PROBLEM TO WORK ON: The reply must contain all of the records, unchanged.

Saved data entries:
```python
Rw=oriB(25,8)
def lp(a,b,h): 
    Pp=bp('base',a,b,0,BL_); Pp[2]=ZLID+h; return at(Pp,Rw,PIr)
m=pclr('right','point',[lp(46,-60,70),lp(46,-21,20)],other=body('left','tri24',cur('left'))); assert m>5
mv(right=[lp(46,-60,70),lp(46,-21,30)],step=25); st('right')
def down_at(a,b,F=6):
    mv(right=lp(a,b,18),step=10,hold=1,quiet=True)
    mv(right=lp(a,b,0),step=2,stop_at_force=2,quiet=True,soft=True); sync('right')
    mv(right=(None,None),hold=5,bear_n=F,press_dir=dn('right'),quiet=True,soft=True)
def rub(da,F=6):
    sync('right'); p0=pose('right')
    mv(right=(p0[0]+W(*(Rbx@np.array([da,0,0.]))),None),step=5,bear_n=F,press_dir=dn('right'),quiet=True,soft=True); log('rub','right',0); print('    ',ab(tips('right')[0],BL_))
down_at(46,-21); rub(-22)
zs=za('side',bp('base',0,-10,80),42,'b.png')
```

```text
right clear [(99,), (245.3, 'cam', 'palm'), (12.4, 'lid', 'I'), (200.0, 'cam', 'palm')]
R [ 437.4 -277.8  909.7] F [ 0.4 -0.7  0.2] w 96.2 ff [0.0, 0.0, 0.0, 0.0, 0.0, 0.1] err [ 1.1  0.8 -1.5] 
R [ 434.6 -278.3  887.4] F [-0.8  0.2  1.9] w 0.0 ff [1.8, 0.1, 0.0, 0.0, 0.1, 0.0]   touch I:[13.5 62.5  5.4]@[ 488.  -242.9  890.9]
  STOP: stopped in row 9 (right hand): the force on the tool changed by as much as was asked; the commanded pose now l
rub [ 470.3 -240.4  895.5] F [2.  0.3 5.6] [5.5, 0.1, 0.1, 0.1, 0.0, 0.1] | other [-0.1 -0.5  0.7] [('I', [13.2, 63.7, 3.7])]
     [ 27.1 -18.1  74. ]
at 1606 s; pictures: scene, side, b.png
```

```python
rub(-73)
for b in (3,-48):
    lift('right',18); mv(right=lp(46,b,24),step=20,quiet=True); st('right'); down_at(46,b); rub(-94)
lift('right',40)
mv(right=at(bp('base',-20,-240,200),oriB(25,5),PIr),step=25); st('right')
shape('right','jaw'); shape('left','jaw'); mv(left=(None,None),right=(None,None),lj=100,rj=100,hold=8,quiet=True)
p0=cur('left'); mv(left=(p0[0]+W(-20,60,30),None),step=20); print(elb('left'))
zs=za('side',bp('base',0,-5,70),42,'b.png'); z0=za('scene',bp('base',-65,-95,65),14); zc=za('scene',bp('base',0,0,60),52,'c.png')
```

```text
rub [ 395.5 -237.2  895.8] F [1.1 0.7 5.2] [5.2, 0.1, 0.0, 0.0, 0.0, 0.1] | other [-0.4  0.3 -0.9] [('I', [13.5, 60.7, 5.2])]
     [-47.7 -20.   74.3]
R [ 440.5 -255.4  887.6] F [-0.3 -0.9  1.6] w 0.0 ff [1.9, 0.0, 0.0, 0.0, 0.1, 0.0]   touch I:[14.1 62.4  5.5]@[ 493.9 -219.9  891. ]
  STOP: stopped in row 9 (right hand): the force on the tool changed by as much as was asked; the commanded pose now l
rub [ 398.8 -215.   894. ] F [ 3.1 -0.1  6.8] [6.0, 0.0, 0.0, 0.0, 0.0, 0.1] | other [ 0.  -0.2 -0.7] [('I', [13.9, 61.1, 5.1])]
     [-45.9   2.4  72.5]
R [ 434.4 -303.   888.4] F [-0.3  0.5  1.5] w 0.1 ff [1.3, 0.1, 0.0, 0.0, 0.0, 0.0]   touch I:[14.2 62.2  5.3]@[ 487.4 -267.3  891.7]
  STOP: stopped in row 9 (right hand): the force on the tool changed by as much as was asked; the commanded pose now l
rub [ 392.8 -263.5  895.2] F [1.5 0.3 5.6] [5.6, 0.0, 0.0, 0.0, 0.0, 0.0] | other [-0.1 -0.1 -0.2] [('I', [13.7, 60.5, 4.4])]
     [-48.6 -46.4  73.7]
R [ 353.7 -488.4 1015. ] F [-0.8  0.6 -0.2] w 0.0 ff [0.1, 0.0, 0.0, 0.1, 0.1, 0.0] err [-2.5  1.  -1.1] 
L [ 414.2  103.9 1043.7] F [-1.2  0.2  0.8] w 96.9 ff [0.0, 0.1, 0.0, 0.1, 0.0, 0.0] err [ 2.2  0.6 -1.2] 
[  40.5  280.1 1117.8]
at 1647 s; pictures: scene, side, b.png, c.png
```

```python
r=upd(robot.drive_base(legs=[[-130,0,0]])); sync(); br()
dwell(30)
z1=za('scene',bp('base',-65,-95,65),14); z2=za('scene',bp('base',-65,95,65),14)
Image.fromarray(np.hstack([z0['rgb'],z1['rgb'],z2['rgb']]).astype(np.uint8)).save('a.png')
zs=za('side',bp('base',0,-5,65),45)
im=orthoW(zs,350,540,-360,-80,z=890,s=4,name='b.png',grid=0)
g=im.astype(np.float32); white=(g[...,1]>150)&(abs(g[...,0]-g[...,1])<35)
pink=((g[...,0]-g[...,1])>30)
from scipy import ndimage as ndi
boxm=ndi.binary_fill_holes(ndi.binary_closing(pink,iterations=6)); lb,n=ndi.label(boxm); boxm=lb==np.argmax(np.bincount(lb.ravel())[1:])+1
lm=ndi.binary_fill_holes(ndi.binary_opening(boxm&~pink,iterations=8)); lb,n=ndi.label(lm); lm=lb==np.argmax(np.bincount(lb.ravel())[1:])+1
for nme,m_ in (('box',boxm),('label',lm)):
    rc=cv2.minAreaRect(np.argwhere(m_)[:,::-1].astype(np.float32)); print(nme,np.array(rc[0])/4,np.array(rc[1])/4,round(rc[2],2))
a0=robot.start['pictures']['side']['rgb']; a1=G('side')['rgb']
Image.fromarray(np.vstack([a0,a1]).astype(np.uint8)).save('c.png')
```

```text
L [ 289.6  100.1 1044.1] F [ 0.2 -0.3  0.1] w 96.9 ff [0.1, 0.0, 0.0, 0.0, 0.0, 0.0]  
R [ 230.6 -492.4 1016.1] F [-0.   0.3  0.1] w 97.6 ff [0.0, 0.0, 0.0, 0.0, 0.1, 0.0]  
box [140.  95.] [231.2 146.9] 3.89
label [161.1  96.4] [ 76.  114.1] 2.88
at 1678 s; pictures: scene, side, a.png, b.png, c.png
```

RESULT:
```python
Rw=oriB(25,8)
def lp(a,b,h): 
    Pp=bp('base',a,b,0,BL_); Pp[2]=ZLID+h; return at(Pp,Rw,PIr)
m=pclr('right','point',[lp(46,-60,70),lp(46,-21,20)],other=body('left','tri24',cur('left'))); assert m>5
mv(right=[lp(46,-60,70),lp(46,-21,30)],step=25); st('right')
def down_at(a,b,F=6):
    mv(right=lp(a,b,18),step=10,hold=1,quiet=True)
    mv(right=lp(a,b,0),step=2,stop_at_force=2,quiet=True,soft=True); sync('right')
    mv(right=(None,None),hold=5,bear_n=F,press_dir=dn('right'),quiet=True,soft=True)
def rub(da,F=6):
    sync('right'); p0=pose('right')
    mv(right=(p0[0]+W(*(Rbx@np.array([da,0,0.]))),None),step=5,bear_n=F,press_dir=dn('right'),quiet=True,soft=True); log('rub','right',0); print('    ',ab(tips('right')[0],BL_))
down_at(46,-21); rub(-22)
zs=za('side',bp('base',0,-10,80),42,'b.png')
```

```text
right clear [(99,), (245.3, 'cam', 'palm'), (12.4, 'lid', 'I'), (200.0, 'cam', 'palm')]
R [ 437.4 -277.8  909.7] F [ 0.4 -0.7  0.2] w 96.2 ff [0.0, 0.0, 0.0, 0.0, 0.0, 0.1] err [ 1.1  0.8 -1.5] 
R [ 434.6 -278.3  887.4] F [-0.8  0.2  1.9] w 0.0 ff [1.8, 0.1, 0.0, 0.0, 0.1, 0.0]   touch I:[13.5 62.5  5.4]@[ 488.  -242.9  890.9]
  STOP: stopped in row 9 (right hand): the force on the tool changed by as much as was asked; the commanded pose now l
rub [ 470.3 -240.4  895.5] F [2.  0.3 5.6] [5.5, 0.1, 0.1, 0.1, 0.0, 0.1] | other [-0.1 -0.5  0.7] [('I', [13.2, 63.7, 3.7])]
     [ 27.1 -18.1  74. ]
at 1606 s; pictures: scene, side, b.png
```

```python
rub(-73)
for b in (3,-48):
    lift('right',18); mv(right=lp(46,b,24),step=20,quiet=True); st('right'); down_at(46,b); rub(-94)
lift('right',40)
mv(right=at(bp('base',-20,-240,200),oriB(25,5),PIr),step=25); st('right')
shape('right','jaw'); shape('left','jaw'); mv(left=(None,None),right=(None,None),lj=100,rj=100,hold=8,quiet=True)
p0=cur('left'); mv(left=(p0[0]+W(-20,60,30),None),step=20); print(elb('left'))
zs=za('side',bp('base',0,-5,70),42,'b.png'); z0=za('scene',bp('base',-65,-95,65),14); zc=za('scene',bp('base',0,0,60),52,'c.png')
```

```text
rub [ 395.5 -237.2  895.8] F [1.1 0.7 5.2] [5.2, 0.1, 0.0, 0.0, 0.0, 0.1] | other [-0.4  0.3 -0.9] [('I', [13.5, 60.7, 5.2])]
     [-47.7 -20.   74.3]
R [ 440.5 -255.4  887.6] F [-0.3 -0.9  1.6] w 0.0 ff [1.9, 0.0, 0.0, 0.0, 0.1, 0.0]   touch I:[14.1 62.4  5.5]@[ 493.9 -219.9  891. ]
  STOP: stopped in row 9 (right hand): the force on the tool changed by as much as was asked; the commanded pose now l
rub [ 398.8 -215.   894. ] F [ 3.1 -0.1  6.8] [6.0, 0.0, 0.0, 0.0, 0.0, 0.1] | other [ 0.  -0.2 -0.7] [('I', [13.9, 61.1, 5.1])]
     [-45.9   2.4  72.5]
R [ 434.4 -303.   888.4] F [-0.3  0.5  1.5] w 0.1 ff [1.3, 0.1, 0.0, 0.0, 0.0, 0.0]   touch I:[14.2 62.2  5.3]@[ 487.4 -267.3  891.7]
  STOP: stopped in row 9 (right hand): the force on the tool changed by as much as was asked; the commanded pose now l
rub [ 392.8 -263.5  895.2] F [1.5 0.3 5.6] [5.6, 0.0, 0.0, 0.0, 0.0, 0.0] | other [-0.1 -0.1 -0.2] [('I', [13.7, 60.5, 4.4])]
     [-48.6 -46.4  73.7]
R [ 353.7 -488.4 1015. ] F [-0.8  0.6 -0.2] w 0.0 ff [0.1, 0.0, 0.0, 0.1, 0.1, 0.0] err [-2.5  1.  -1.1] 
L [ 414.2  103.9 1043.7] F [-1.2  0.2  0.8] w 96.9 ff [0.0, 0.1, 0.0, 0.1, 0.0, 0.0] err [ 2.2  0.6 -1.2] 
[  40.5  280.1 1117.8]
at 1647 s; pictures: scene, side, b.png, c.png
```

```python
r=upd(robot.drive_base(legs=[[-130,0,0]])); sync(); br()
dwell(30)
z1=za('scene',bp('base',-65,-95,65),14); z2=za('scene',bp('base',-65,95,65),14)
Image.fromarray(np.hstack([z0['rgb'],z1['rgb'],z2['rgb']]).astype(np.uint8)).save('a.png')
zs=za('side',bp('base',0,-5,65),45)
im=orthoW(zs,350,540,-360,-80,z=890,s=4,name='b.png',grid=0)
g=im.astype(np.float32); white=(g[...,1]>150)&(abs(g[...,0]-g[...,1])<35)
pink=((g[...,0]-g[...,1])>30)
from scipy import ndimage as ndi
boxm=ndi.binary_fill_holes(ndi.binary_closing(pink,iterations=6)); lb,n=ndi.label(boxm); boxm=lb==np.argmax(np.bincount(lb.ravel())[1:])+1
lm=ndi.binary_fill_holes(ndi.binary_opening(boxm&~pink,iterations=8)); lb,n=ndi.label(lm); lm=lb==np.argmax(np.bincount(lb.ravel())[1:])+1
for nme,m_ in (('box',boxm),('label',lm)):
    rc=cv2.minAreaRect(np.argwhere(m_)[:,::-1].astype(np.float32)); print(nme,np.array(rc[0])/4,np.array(rc[1])/4,round(rc[2],2))
a0=robot.start['pictures']['side']['rgb']; a1=G('side')['rgb']
Image.fromarray(np.vstack([a0,a1]).astype(np.uint8)).save('c.png')
```

```text
L [ 289.6  100.1 1044.1] F [ 0.2 -0.3  0.1] w 96.9 ff [0.1, 0.0, 0.0, 0.0, 0.0, 0.0]  
R [ 230.6 -492.4 1016.1] F [-0.   0.3  0.1] w 97.6 ff [0.0, 0.0, 0.0, 0.0, 0.1, 0.0]  
box [140.  95.] [231.2 146.9] 3.89
label [161.1  96.4] [ 76.  114.1] 2.88
at 1678 s; pictures: scene, side, a.png, b.png, c.png
```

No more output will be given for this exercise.